Por Dionisio Rodríguez Mejías.
2.-Una espera insoportable.
Tomé el incidente como un aviso, la besé en la frente y, a partir de entonces, conducía con tanta prudencia que los demás coches nos adelantaban por la derecha y por la izquierda. Habíamos escapado de Santamaría, y ante nosotros se abría un futuro nuevo y prometedor.
—Olga, ¿estás tranquila?
—Sí; estoy muy contenta. ¿Por qué me lo preguntas?
—Porque no tendría sentido que te preocuparas. Aquí no tenemos nada, nadie nos echará de menos y yo te amaré siempre. ¿No lo comprendes? ¿No entiendes que lo eres todo para mí?
—Berto, eso que dices es maravilloso —dijo abrazándose a mí como una niña—.
—Y, a partir de hoy, nunca estarás sola.
Pensé que debíamos formalizar nuestra relación y casarnos lo antes posible, pero no dije nada. La tarde palpitaba de alegría, con las luces del árbol plantado en medio de la plaza y los rótulos luminosos que coronaban edificios y almacenes. En el aire, flotaba un lejano rumor de villancicos que escapaba de los establecimientos; y, en la calle, un incesante caudal de gente circulaba por las aceras, cargado con montones de paquetes, envueltos en cintas y papeles de colores.
—Qué ciudad tan hermosa —dije como si hablara conmigo mismo—.
Todo era agitación, carreras y alegría. Se abrió el semáforo y, con enorme dificultad, conseguí dejar el coche frente al número 477 de la avenida Diagonal.
—Hemos llegado.
No pude evitar hacerle una advertencia, mientras bajaba.
—Olga, mira qué hora es y tenemos muchos kilómetros por delante. No tardes, por favor. Si ese miserable no quiere darte el dinero, no te preocupes; saldremos adelante. Lo importante es estar juntos. Por favor, no tardes; en estos días, el tráfico está imposible. ¡Por favor!
—Vale, vale… Que no soy una niña.
Entró en el vestíbulo y yo me senté en el coche, encendí un cigarrillo y puse la radio. Estaba muy inquieto. Para no molestar a los otros conductores, subí a la acera el lateral derecho del vehículo y bajé las ventanillas para controlar las escaleras de entrada al edificio. A cada momento, miraba al reloj. ¿Cuántos cigarrillos me fumé? ¿Cuatro, cinco? Eran las seis y cuarto. ¿Cuánto tiempo hacía que la esperaba?
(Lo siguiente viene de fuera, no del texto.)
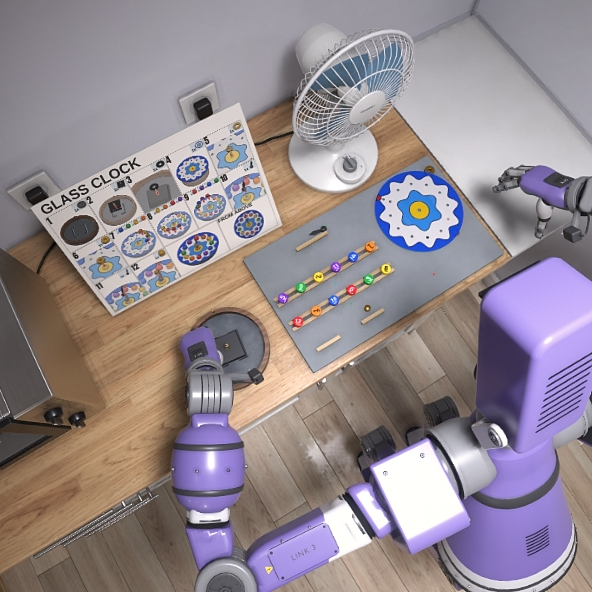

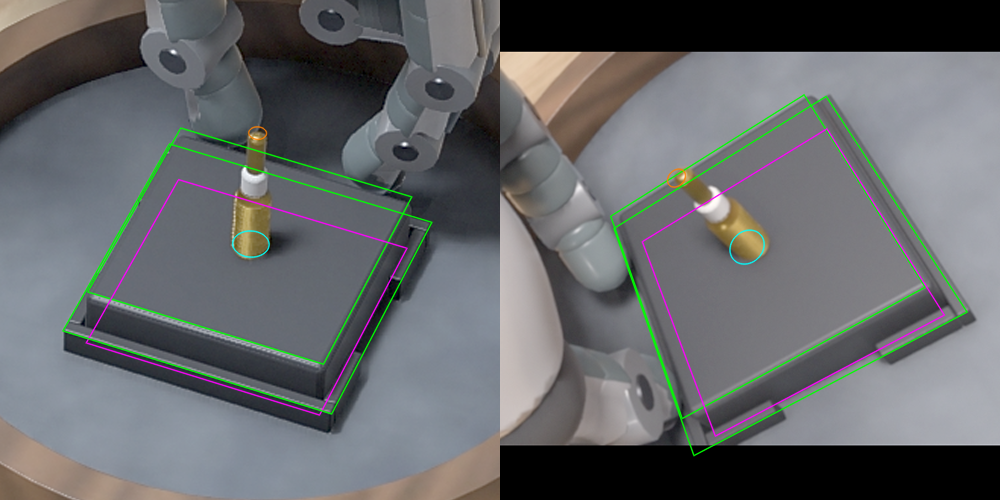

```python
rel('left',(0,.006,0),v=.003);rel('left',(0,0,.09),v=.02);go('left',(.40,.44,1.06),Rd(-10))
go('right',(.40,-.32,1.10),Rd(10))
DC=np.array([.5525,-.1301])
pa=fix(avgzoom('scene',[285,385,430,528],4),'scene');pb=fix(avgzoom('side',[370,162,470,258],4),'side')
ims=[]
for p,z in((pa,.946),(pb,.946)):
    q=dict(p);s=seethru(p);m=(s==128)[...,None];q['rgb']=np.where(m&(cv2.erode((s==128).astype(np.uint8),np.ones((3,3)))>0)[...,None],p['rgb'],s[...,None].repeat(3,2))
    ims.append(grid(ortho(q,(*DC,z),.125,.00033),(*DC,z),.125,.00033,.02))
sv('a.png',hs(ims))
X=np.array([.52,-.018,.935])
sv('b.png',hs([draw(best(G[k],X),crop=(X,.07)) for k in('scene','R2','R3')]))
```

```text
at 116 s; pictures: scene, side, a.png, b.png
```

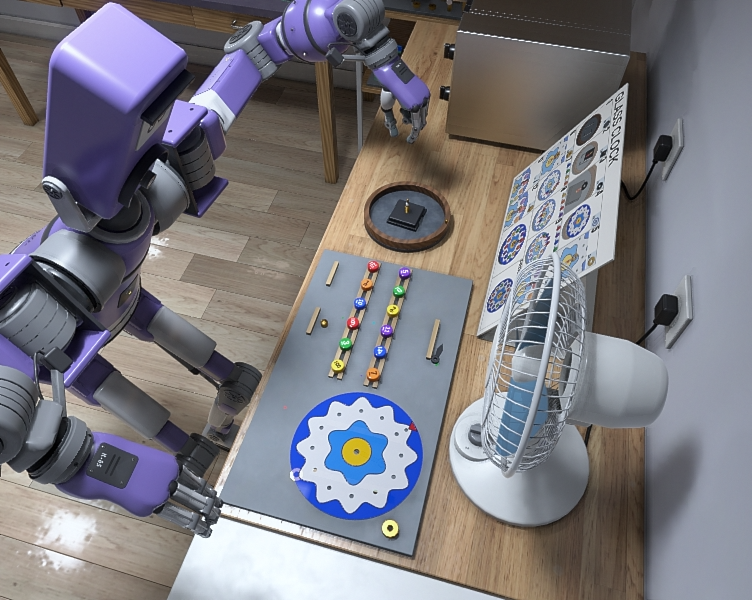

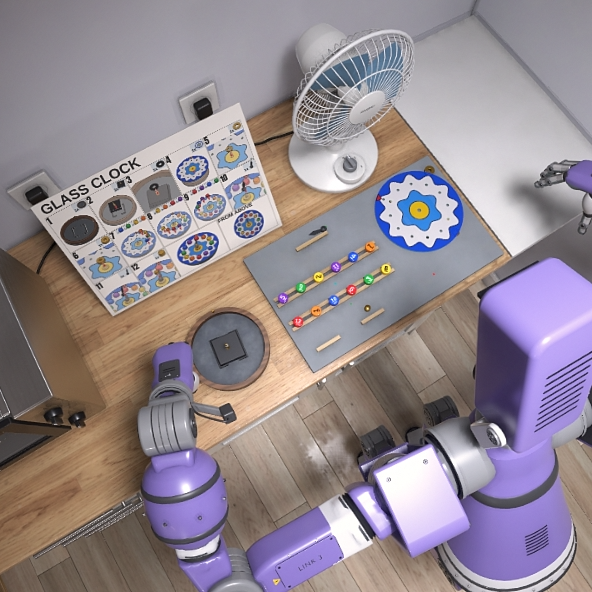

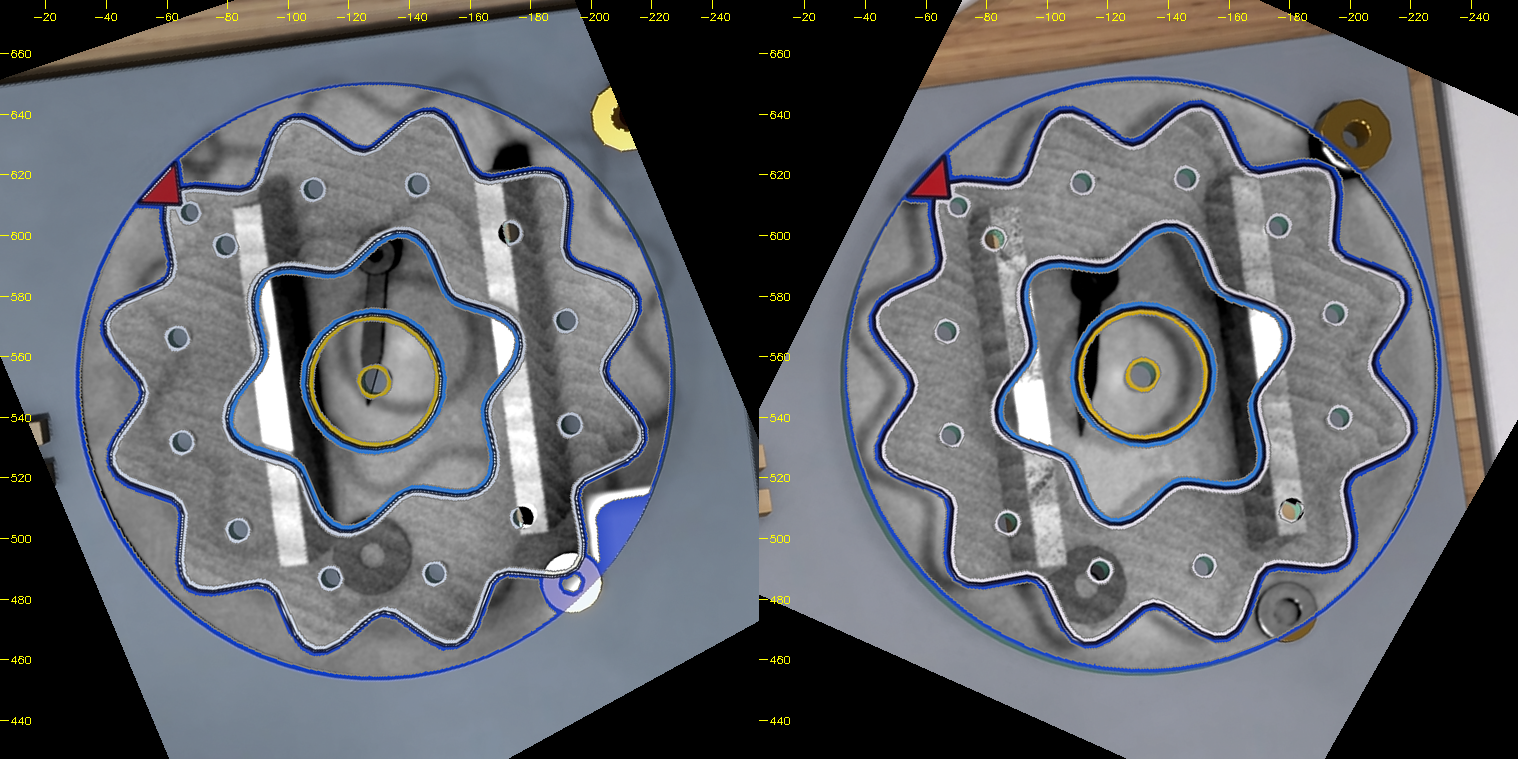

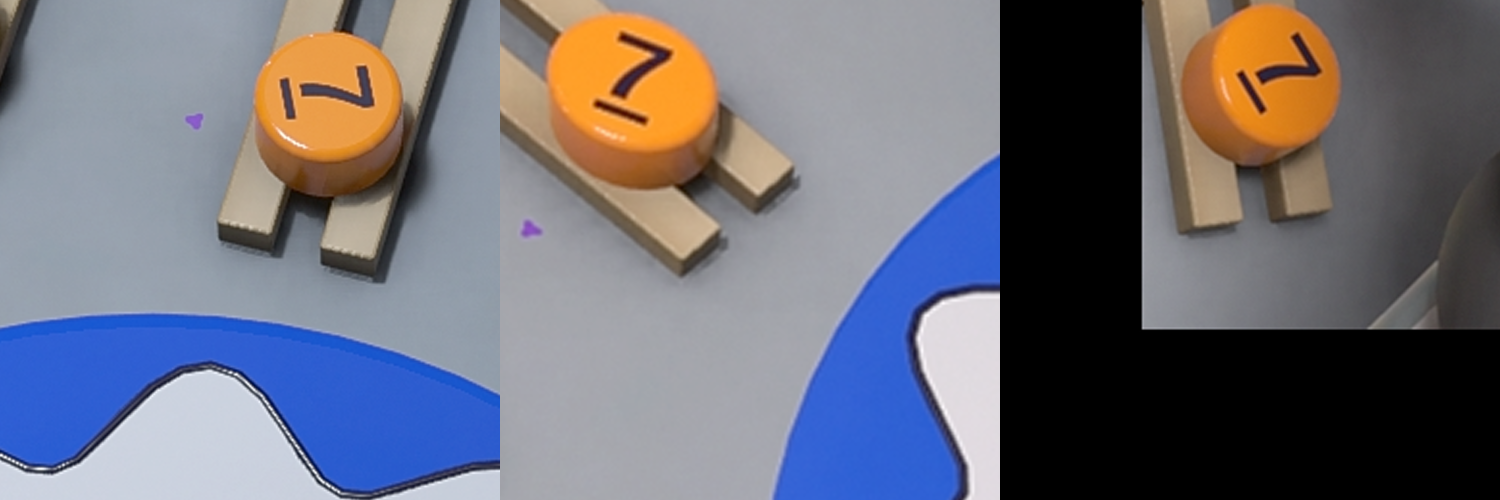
Bajé del coche y me puse a pasear por la acera, nervioso, como si me acosaran, como si tuviera miedo de no volver a verla. Al ver que en mi coche no había nadie, algunos conductores tocaban el claxon. Sólo me faltaba que viniera un urbano y me obligara a llevármelo de allí.
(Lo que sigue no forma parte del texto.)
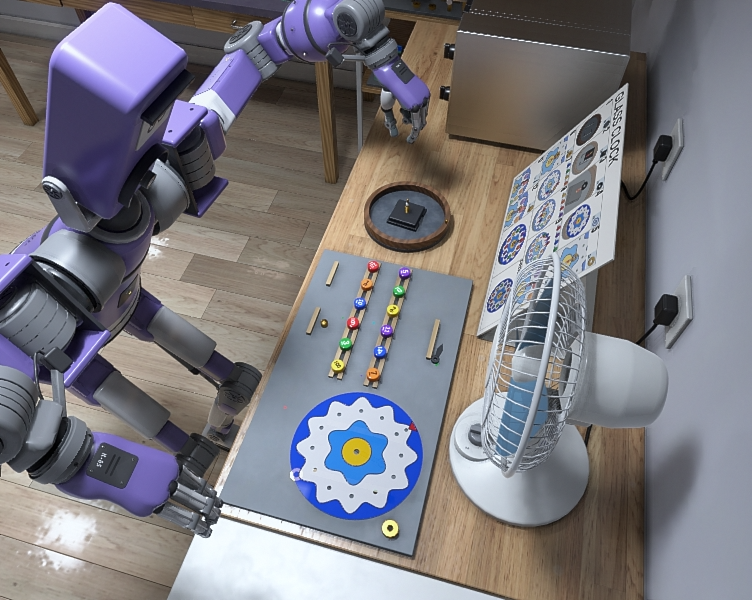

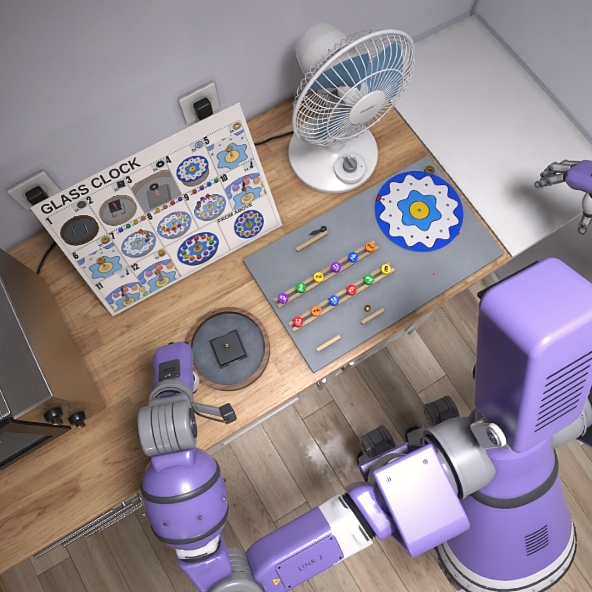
Seguía mirando al reloj a cada instante, pero Olga seguía sin aparecer. Pensé subir a la clínica, aprovechando que Santamaría estaba de viaje; pero no me atrevía a dejar el coche, cargado con nuestros equipajes, por si se lo llevaban los de la grúa. Intentaría llegar a Zaragoza; pero, si se nos hacía tarde, podíamos pasar la noche en Lérida o Fraga. Preguntaría por una fonda y dormiríamos cada uno en una habitación. Metí la mano en el bolsillo de la chaqueta y allí estaba la bolsita de piel con el anillo, que había comprado por la mañana. De cuando en cuando, me parecía que alguna de las chicas que salían del vestíbulo podía ser ella y respiraba tranquilo; pero, al acercarse, comprobaba que me había confundido.